Думаю, что он был очень раним. Особенно в последнее время, когда такого гигантского успеха, как после «8 1/2 » или «Сладкой жизни», уже не было…
Главной отличительной чертой великого художника является то, что его можно узнать по двум-трем кадрам. Есть масса режиссеров, посмотрев картины которых надо возвращаться к титрам, чтобы узнать, кто это снял.
А есть режиссеры, фильмы которых достаточно посмотреть две минуты, и ясно – Бергман, Куросава, Феллини. То есть существует некий энергетический заряд, которым Феллини заряжал свои картины – каждый кадр, каждый образ, каждый характер. Он не мог снимать кино, которое не касалось его лично. Это художник, который работал только «из себя». И, скажем, «Амаркорд» или «Город женщин» мог снять только тот человек, который снимал именно так.
Мне кажется, что Феллини в своем творчестве, как Толстой, освобождался от своих грехов. Я глубочайшим образом убежден, что Толстой наделял персонажей своими мучениями и страстями, чтобы освободиться от этих мучений и страстей и чтобы наполниться новыми.
Я не думаю, что фильмы Феллини можно разглядывать, рассматривать… Не надо искать монтажные стыки, не надо разбирать, как можно разобрать, скажем, Бергмана. Это другой талант, более конструктивный, более эстетизированный, ведь Бергман занимался поисками языка. Феллини, конечно, тоже занимался. Например, снять море в павильоне – это определенная эстетика, но это еще и игра! И снять «Репетицию оркестра» как шутку гения – тоже игра, которую не надо разглядывать пристально. Как нельзя разглядывать Моне; чем ближе вы к этой живописи, тем меньше видите – только череду мазков, и ничего больше. А для того, чтобы увидеть все, надо отойти на десять шагов. Как нельзя разбирать по нотам Моцарта, потому что думаешь, будет понятно – а ничего не понятно; попробуйте – и очарование исчезнет.

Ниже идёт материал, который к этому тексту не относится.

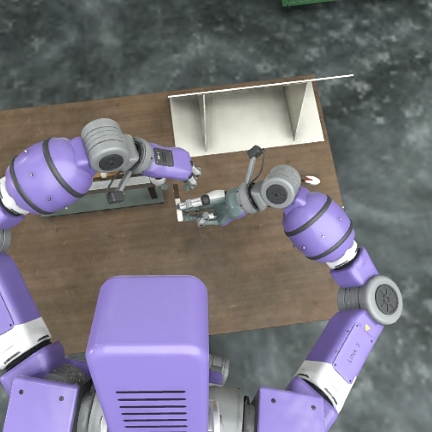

Мне кажется, что так и с Феллини…
(2005)
Феллини – это легенда.
Для нашей страны он стал тараном, который пробил брешь в идеологической стене, потому что в 1963 году получить на Московском фестивале Гран-при за картину «8 1/2 » – это было невероятно во всех отношениях.
Но еще невероятнее было мужество Григория Чухрая. (Это был человек очень мужественный и очень принципиальный, и то, что он взял на себя ответственность и добился того, что «8 1/2 » получил Гран-при, это очень важный человеческий поступок.)
С этого момента Феллини стал легендой, и не только для нас.
Та выставка, которая открылась в Москве в рамках Московского кинофестиваля, очень трогательна. Ведь это все, что связано с тем Феллини, который не претендовал на то, чтобы это было показано. Это зарисовки, эскизы, рисунки, это очень личные, частные, интимные вещи, и к ним нужно относиться с большой осторожностью и деликатностью. Публичностью и громогласностью можно разрушить вот этот интим.
А что касается моих воспоминаний, то они тоже очень трогательные.
Когда я работал с величайшим артистом и человеком Марчелло Мастроянни, он мне очень много про него рассказывал, и Феллини стал для меня родным уже по этим рассказам.
А когда я перезаписывал картину «Очи черные», то в соседнем ателье Феллини работал с картиной «Голос луны» или «Интервью», не помню. Но мне никак не удавалось с ним встретиться. Я знал, что он где-то рядом, но то он уйдет на обед раньше, то я. И когда однажды мы оказались в коридоре и шли навстречу друг другу (он меня не знал тогда, когда мы встретились), я ему улыбнулся, он – мне. Я ему говорю: «Bonjour, maestro», протянул ему руку, он дал мне свою, и я ее поцеловал.